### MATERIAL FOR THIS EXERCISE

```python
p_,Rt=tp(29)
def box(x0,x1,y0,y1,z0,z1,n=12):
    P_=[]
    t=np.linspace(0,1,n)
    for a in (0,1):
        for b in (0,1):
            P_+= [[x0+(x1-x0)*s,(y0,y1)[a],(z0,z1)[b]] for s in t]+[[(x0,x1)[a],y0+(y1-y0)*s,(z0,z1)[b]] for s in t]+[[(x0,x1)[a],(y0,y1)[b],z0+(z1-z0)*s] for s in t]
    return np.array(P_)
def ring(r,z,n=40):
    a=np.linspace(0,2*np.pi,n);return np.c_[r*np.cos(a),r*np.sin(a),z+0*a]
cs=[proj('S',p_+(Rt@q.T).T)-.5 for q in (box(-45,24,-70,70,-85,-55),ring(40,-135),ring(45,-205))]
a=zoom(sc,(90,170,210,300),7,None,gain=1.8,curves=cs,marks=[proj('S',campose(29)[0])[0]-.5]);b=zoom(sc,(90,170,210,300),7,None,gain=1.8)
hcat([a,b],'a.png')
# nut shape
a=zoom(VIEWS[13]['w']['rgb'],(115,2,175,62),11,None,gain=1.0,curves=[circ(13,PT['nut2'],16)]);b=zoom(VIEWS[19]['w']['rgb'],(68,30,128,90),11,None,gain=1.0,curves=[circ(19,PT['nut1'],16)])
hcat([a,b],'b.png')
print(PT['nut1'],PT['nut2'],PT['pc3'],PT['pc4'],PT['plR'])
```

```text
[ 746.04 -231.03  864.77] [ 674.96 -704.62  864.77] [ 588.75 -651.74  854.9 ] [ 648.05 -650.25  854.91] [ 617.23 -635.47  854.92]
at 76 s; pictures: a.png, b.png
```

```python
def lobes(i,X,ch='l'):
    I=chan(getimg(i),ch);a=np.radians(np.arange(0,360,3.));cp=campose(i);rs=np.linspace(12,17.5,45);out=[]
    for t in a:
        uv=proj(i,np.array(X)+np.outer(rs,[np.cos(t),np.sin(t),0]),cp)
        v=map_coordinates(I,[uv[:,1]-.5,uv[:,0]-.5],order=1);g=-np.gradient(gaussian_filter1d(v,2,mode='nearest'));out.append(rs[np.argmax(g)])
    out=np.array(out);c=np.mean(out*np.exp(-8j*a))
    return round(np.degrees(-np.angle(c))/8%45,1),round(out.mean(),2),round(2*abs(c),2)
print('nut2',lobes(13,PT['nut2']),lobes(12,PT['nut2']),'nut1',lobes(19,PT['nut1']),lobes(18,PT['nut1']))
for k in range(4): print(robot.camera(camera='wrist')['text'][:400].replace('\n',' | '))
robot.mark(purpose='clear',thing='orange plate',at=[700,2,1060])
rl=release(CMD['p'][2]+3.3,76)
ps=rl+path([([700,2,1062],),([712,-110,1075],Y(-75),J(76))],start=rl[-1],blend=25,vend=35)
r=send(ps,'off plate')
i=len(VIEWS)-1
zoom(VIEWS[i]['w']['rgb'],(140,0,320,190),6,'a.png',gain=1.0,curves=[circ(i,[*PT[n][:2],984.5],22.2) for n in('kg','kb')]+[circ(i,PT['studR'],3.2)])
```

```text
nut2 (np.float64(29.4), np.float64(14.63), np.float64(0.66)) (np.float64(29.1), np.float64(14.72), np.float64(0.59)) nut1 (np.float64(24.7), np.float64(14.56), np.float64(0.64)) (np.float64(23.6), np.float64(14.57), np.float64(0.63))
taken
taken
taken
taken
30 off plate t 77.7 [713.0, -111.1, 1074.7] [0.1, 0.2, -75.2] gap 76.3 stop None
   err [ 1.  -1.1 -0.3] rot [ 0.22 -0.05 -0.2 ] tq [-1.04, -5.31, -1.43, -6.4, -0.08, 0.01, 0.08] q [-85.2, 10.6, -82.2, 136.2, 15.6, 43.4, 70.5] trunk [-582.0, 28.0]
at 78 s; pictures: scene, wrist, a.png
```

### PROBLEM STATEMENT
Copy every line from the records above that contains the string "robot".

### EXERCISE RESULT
for k in range(4): print(robot.camera(camera='wrist')['text'][:400].replace('\n',' | '))
robot.mark(purpose='clear',thing='orange plate',at=[700,2,1060])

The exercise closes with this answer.